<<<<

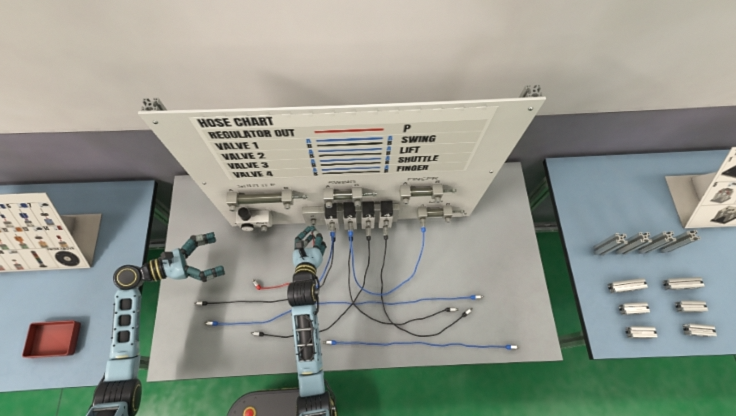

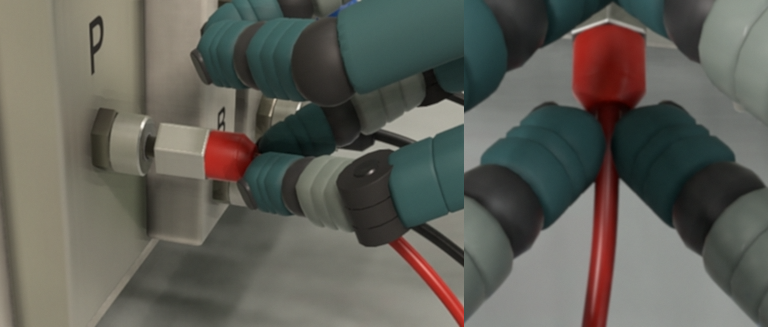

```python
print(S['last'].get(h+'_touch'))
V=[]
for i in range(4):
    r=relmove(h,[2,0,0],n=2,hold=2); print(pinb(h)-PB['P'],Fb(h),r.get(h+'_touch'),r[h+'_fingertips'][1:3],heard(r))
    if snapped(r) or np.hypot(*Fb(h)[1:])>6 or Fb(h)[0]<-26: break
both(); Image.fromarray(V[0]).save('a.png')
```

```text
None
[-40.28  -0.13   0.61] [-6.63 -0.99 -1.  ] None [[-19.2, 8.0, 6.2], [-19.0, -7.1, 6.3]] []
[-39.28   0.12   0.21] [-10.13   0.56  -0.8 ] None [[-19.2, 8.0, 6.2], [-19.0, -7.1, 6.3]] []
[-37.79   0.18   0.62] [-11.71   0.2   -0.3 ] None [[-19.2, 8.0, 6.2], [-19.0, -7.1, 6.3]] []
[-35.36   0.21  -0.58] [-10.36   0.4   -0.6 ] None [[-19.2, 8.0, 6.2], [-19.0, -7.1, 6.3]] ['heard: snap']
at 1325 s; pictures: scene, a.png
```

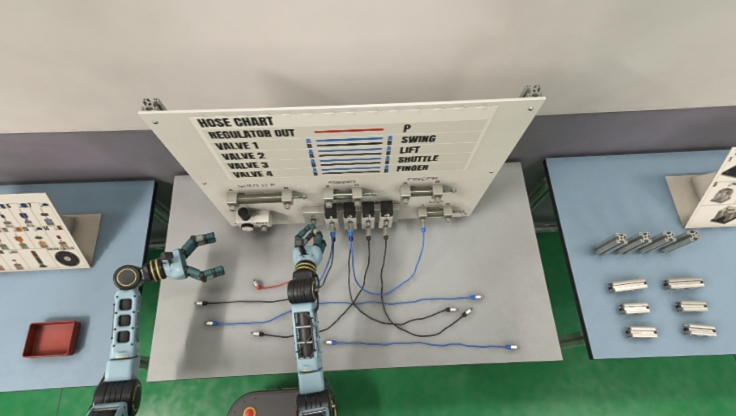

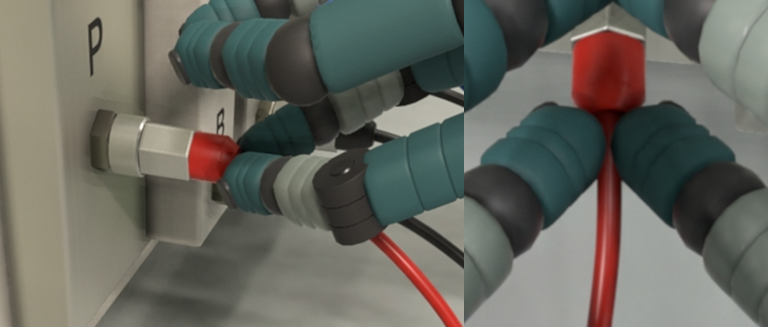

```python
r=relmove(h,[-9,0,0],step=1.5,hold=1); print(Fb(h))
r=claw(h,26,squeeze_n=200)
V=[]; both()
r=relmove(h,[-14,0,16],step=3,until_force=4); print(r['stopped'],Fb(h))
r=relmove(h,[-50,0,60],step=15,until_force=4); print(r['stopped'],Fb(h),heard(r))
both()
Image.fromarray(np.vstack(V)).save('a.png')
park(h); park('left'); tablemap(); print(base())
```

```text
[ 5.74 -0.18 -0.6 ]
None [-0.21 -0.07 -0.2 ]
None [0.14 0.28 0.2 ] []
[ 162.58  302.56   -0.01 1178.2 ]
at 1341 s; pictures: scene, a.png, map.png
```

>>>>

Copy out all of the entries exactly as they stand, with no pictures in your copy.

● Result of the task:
```python
print(S['last'].get(h+'_touch'))
V=[]
for i in range(4):
    r=relmove(h,[2,0,0],n=2,hold=2); print(pinb(h)-PB['P'],Fb(h),r.get(h+'_touch'),r[h+'_fingertips'][1:3],heard(r))
    if snapped(r) or np.hypot(*Fb(h)[1:])>6 or Fb(h)[0]<-26: break
both(); Image.fromarray(V[0]).save('a.png')
```

```text
None
[-40.28  -0.13   0.61] [-6.63 -0.99 -1.  ] None [[-19.2, 8.0, 6.2], [-19.0, -7.1, 6.3]] []
[-39.28   0.12   0.21] [-10.13   0.56  -0.8 ] None [[-19.2, 8.0, 6.2], [-19.0, -7.1, 6.3]] []
[-37.79   0.18   0.62] [-11.71   0.2   -0.3 ] None [[-19.2, 8.0, 6.2], [-19.0, -7.1, 6.3]] []
[-35.36   0.21  -0.58] [-10.36   0.4   -0.6 ] None [[-19.2, 8.0, 6.2], [-19.0, -7.1, 6.3]] ['heard: snap']
at 1325 s; pictures: scene, a.png
```



```python
r=relmove(h,[-9,0,0],step=1.5,hold=1); print(Fb(h))
r=claw(h,26,squeeze_n=200)
V=[]; both()
r=relmove(h,[-14,0,16],step=3,until_force=4); print(r['stopped'],Fb(h))
r=relmove(h,[-50,0,60],step=15,until_force=4); print(r['stopped'],Fb(h),heard(r))
both()
Image.fromarray(np.vstack(V)).save('a.png')
park(h); park('left'); tablemap(); print(base())
```

```text
[ 5.74 -0.18 -0.6 ]
None [-0.21 -0.07 -0.2 ]
None [0.14 0.28 0.2 ] []
[ 162.58  302.56   -0.01 1178.2 ]
at 1341 s; pictures: scene, a.png, map.png
```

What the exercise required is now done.